妻:激しい感情が惹起された、という事だけはわかる言葉「こわい」というわけね。
私:「いやよ」を額面通りに受け止めるべきか、あるいは「いいわ」の意味なのか、全ては文脈で決まる。
妻:取り留めのないお話ね。
私:では、言語の一方向仮設についてお話ししよう。
妻:とは。
私:諸言語において具体語・個別語・自立語は抽象語・一般語・拘束形態素に発展するという仮説だ。
妻:なるほど。「こはた強田」は石がごつごつある田んぼ、硬い田んぼで、飛騨方言「こわい」は抽象語だわね。一般語でもあるけれど、まだ自立語に留まっているのね。

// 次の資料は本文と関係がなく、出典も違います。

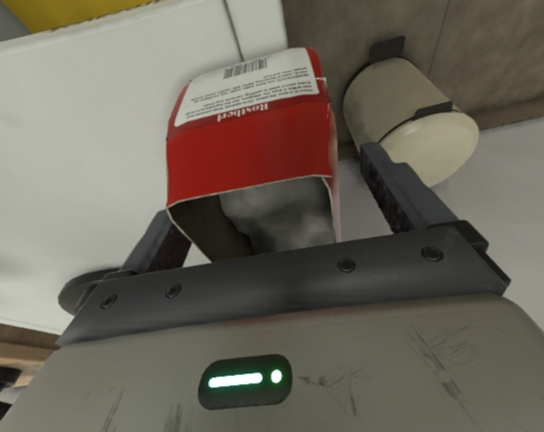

私:ははは、ひっかかったぞ。飛騨方言には既に拘束形態素がある。赤飯の事を飛騨方言では「おこわ御強飯」と言う。女房詞だが、飛騨方言に残っている。
妻:女房詞とは。
私:室町だね。女官の言葉。飛騨方言では他に「おくもじ(漬け物)」「おかちん(吸い物)」などの女房詞がある。先ほどだが古語辞典で「こは強」を調べまくったが、結構な数の拘束態素として記載があるね。